- Poster
- Directed by: Sidharta Tata
- Produced by: Gope T. Samtani
- Starring: Omar Daniel; Anantya Kirana; Sulthan Hamonangan;
- Cinematography: Mandela Majid
- Edited by: Helmi Nur Rasyid
- Music by: Fajar Ahadi
- Production company: Rapi Films
- Release date: 28 May 2025;
- Country: Indonesia
- Language: Indonesian

= Waktu Maghrib 2 =

Waktu Maghrib 2 is a 2025 Indonesian horror film directed by Sidharta Tata and produced by Gope T. Samtani with the production company of Rapi Films. The film stars Omar Daniel, Anantya Kirana, Sulthan Hamonangan and others. It is a sequel to the film Waktu Maghrib.

== Cast ==
- Omar Daniel as Adi
- Anantya Kirana as Wulan
- Sultan Hamonangan as Yugo
- Ghazi Alhabsyi as Dewo
- Muzakki Ramdhan as Endro
- Sadana Agung as Hansip
- Nopek Novian as Naufal
- Bagas Pratama Saputra as Amir
- Fita Anggriani as Ayu
== Release ==
Prior to its theatrical distribution, a two-minute official trailer for Waktu Maghrib 2 was published on the official Rapi Films YouTube channel. The horror sequel was officially released in Indonesian cinemas on May 28, 2025.

== Reception ==

=== Critical response ===
The film received mixed responses from the audience and critics. Writing for Nyala Nusantara, Karso Aji praised Waktu Maghrib 2 for its distinctiveness from conventional horror films, highlighting director Sidharta Tata's ability to blend strong local lore with impressive visuals and authentic rural cinematography. The review noted that the film relies less on jumpscares, opting instead for high-intensity physical tension through chase and fight sequences. While praising the convincing performances of the cast, the review pointed out that the emotional depth and background of Adi, the central character played by Omar Daniel, could have been further explored. Overall, due to its increased violence and intense horror elements, the sequel received a 17+ age rating, contrasting with its child-led cast.
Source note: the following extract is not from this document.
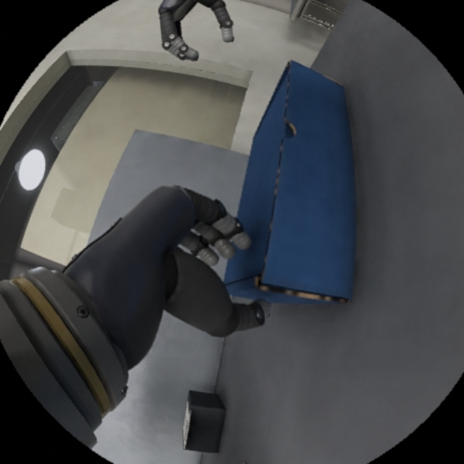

Writing for Yoursay Suara, Ryan Farizzal gave Waktu Maghrib 2 a rating of 7.5 out of 10. He praised the film's tense atmosphere, effective sound design, and elevated visuals, particularly highlighting the nighttime chase sequences in the forest and the standout performance of young actress Anantya Kirana. The review also noted the sequel's willingness to push horror boundaries with intense gore. However, Farizzal criticized the narrative for feeling somewhat repetitive and derivative of the first film's template. He further remarked that the mythology surrounding the entity Ummu Sibyan remained shallow, and noted that certain elements such as repetitive jumpscares, stiff acting from some child actors during possession scenes, and an insensitive joke detracted from the overall experience.

In a negative review for Kompasiana, Angra Priya criticized Waktu Maghrib 2 for failing to live up to the quality of its predecessor. Priya stated that despite its 20-year time jump, the sequel relied on a repetitive and unoriginal formula rather than expanding the narrative. The review also faulted the shallow character development, unconvincing prosthetic makeup, excessive visual effects, and inconsistent color grading. Furthermore, Priya noted that the film suffered from poor pacing and an overly noisy musical score, which disrupted the overall tension and led them to conclude that the sequel was an unnecessary addition to the story.